Although the show is unified by a consistent performance style that switches between spoken word with drones and sound effects and singer-songwriter guitar strumming, it lacks a coherent overarching narrative. An anecdote from Lesbos at the peak of the refugee crisis pleading for a recognition of universal humanity is valid but seems an uninspired departure from the evening’s theme. Likewise, the plundering of myth is usually only tangentially connected to the pressing issue of averting ecological disaster, and where it is made clearer, such as in the connection between a story about hunting bears to extinction and the melting permafrost threatening the Global Seed Vault in the arctic circle, the link is too great a stretch.

These rich folklore tales contrast wildly with the songs thereby inspired where clichés abound.
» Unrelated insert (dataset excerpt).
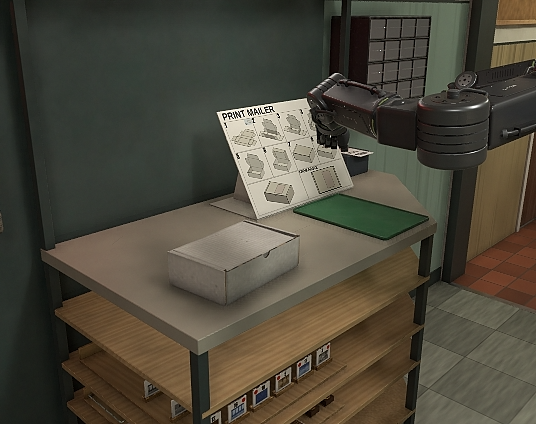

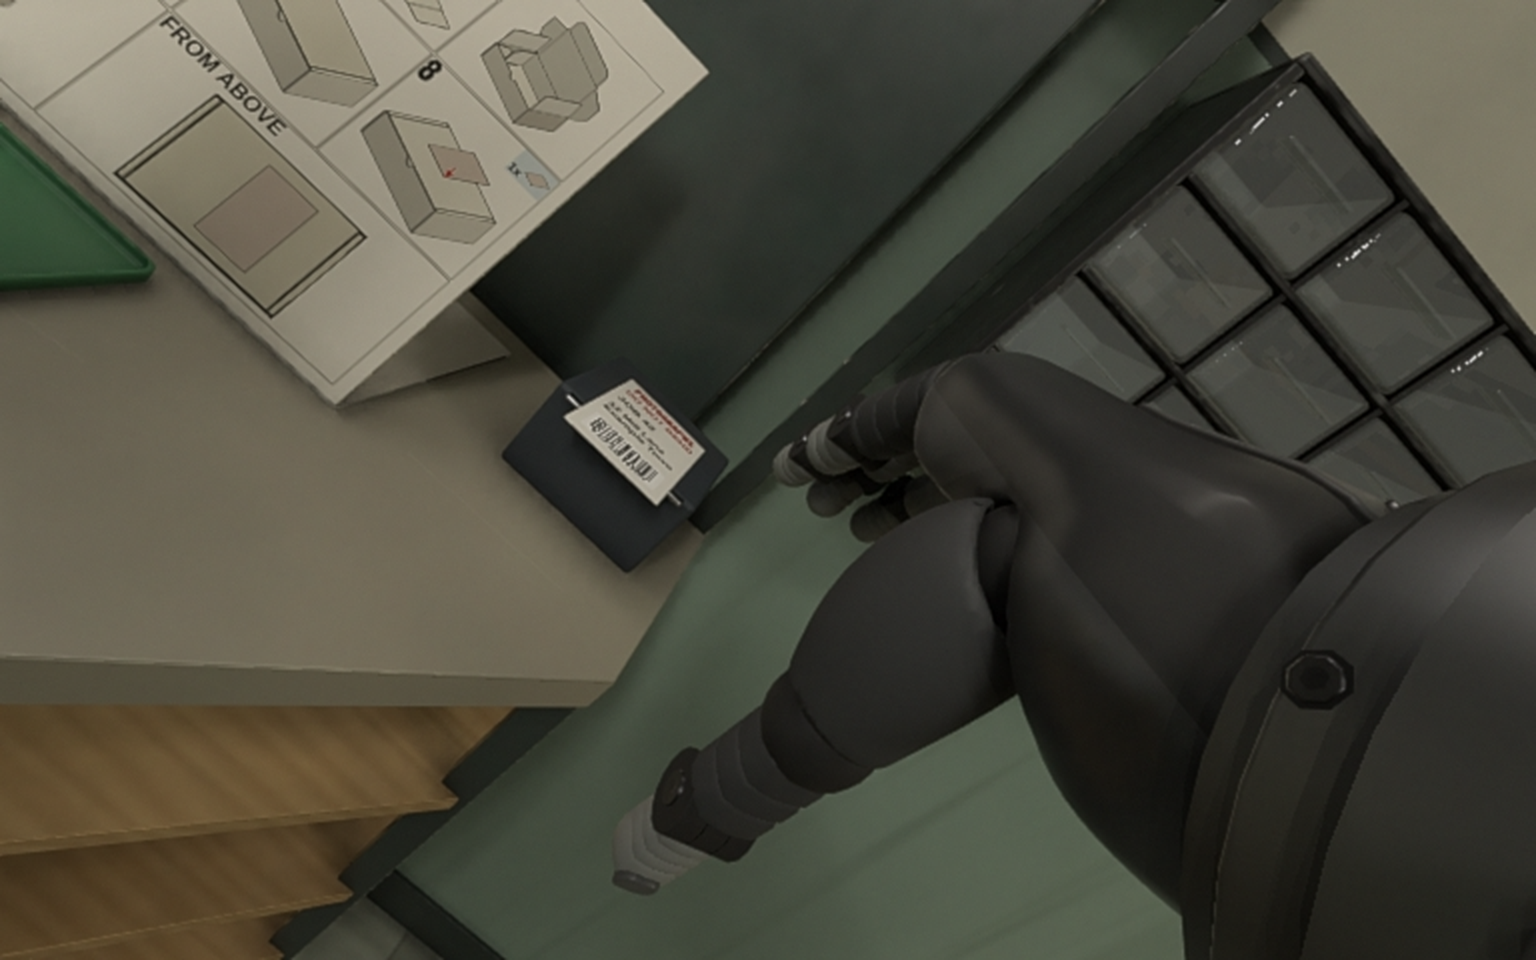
It is difficult to really get behind the trite “Stop the world, I want to get off” that makes up the chorus of one such tune, especially when accompanied by the totally disconnected bass-playing of KeLan, which is jarring on a physical level. For all his expensive gear, which includes two six-string basses (one fretless) he can’t seem to hold a groove down and the conclusion of every song is amateurishly uncoordinated.

Who, then, is this show for? The convinced spiritualist, perhaps. It did not move a sceptic and I suspect is incapable of such a feat. Holland’s vocal acrobatics and the instrumentation are interesting but beyond that, it feels like a self-indulgent wallow in faux-mysticism.